Why he thinks it’s socially harmful

He argues crypto’s harms include:

  • encouraging compulsive gambling behavior
  • normalizing fraud
  • giving legitimacy to criminal finance
  • damaging trust in financial systems even further

Crime, stablecoins, and the darker uses of crypto

Crypto’s criminal utility

McKenzie says crypto’s real-world uses often cluster around:

  • money laundering
  • sanctions evasion
  • drug markets
  • illicit international transfers
  • tax avoidance

Stablecoins are especially concerning

He makes a stronger case against stablecoins than against volatile coins:

  • they don’t fluctuate much, so they’re more practical for crime
  • they function like unregulated black-market dollars
  • he cites huge volumes of criminal activity flowing through them

Important nuance

He does acknowledge some morally compelling uses:

  • helping people in places with broken banking systems
  • enabling women or oppressed groups to move money when local systems exclude them

But his view is that if you accept the “good” uses, you also have to accept the “bad” uses that come with the same system.
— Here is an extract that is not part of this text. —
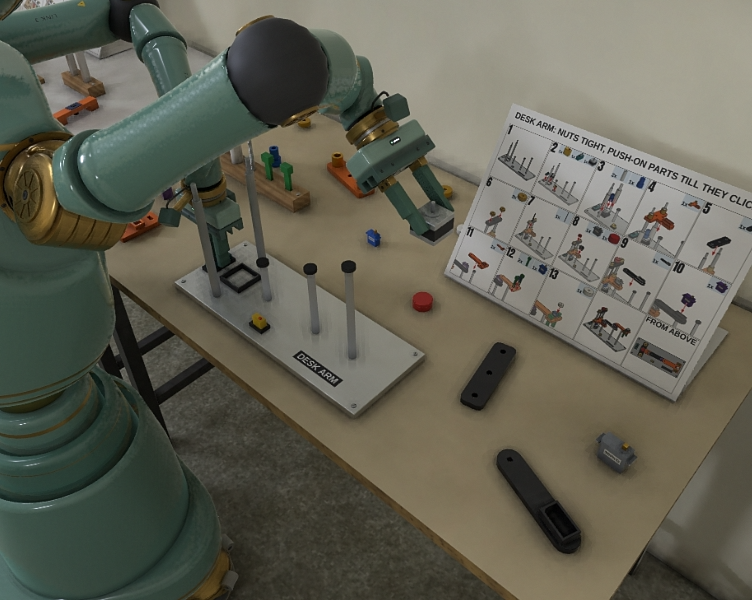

El Salvador and the Bitcoin experiment

A national experiment that failed

One of the most memorable sections is his trip to El Salvador:

  • the country tried to use Bitcoin as real money
  • the government rolled out a state app, Chivo
  • citizens were given Bitcoin incentives

What he found on the ground

  • merchants mostly preferred cash
  • Bitcoin was not being used meaningfully for everyday commerce
  • remittance savings never materialized at scale
  • the project appeared more like propaganda and branding than a workable monetary system

Why it mattered

The trip illustrated McKenzie’s larger point:

  • when Bitcoin is put into a real economy, it often fails the basic test of being usable money

Sam Bankman-Fried, celebrities, and the culture of hype

A recurring theme: trust and image

McKenzie criticizes:

  • celebrity endorsements
  • hollow corporate branding
  • the way crypto companies use polished marketing to create legitimacy

Bankman-Fried and FTX

He discusses how figures like Sam Bankman-Fried became symbols of crypto’s false sophistication:

  • presented as geniuses
  • treated like saviors
  • later exposed as deeply fraudulent

He sees this as part of a broader pattern:

  • hype first
  • accountability later, if at all

Key takeaways

  • Crypto is not functioning like money in any normal sense.
  • Most of its value is driven by speculation, not utility.
  • A lot of the industry depends on hype, leverage, and weak oversight.
  • Some people use it for legitimate reasons, but the same structure enables massive abuse.
  • The public should trust their intuition if crypto feels scammy—because in many cases, it is.

Closing thoughts

The episode is part interview, part economic explainer, and part anti-hype documentary pitch. McKenzie comes across as unusually well-informed, calm, and persuasive—more like a policy critic than a celebrity guest. The hosts repeatedly emphasize that he sounds like a true expert, and the conversation centers on one major message: crypto’s promises are often much bigger than its actual usefulness, and the costs to ordinary people can be severe.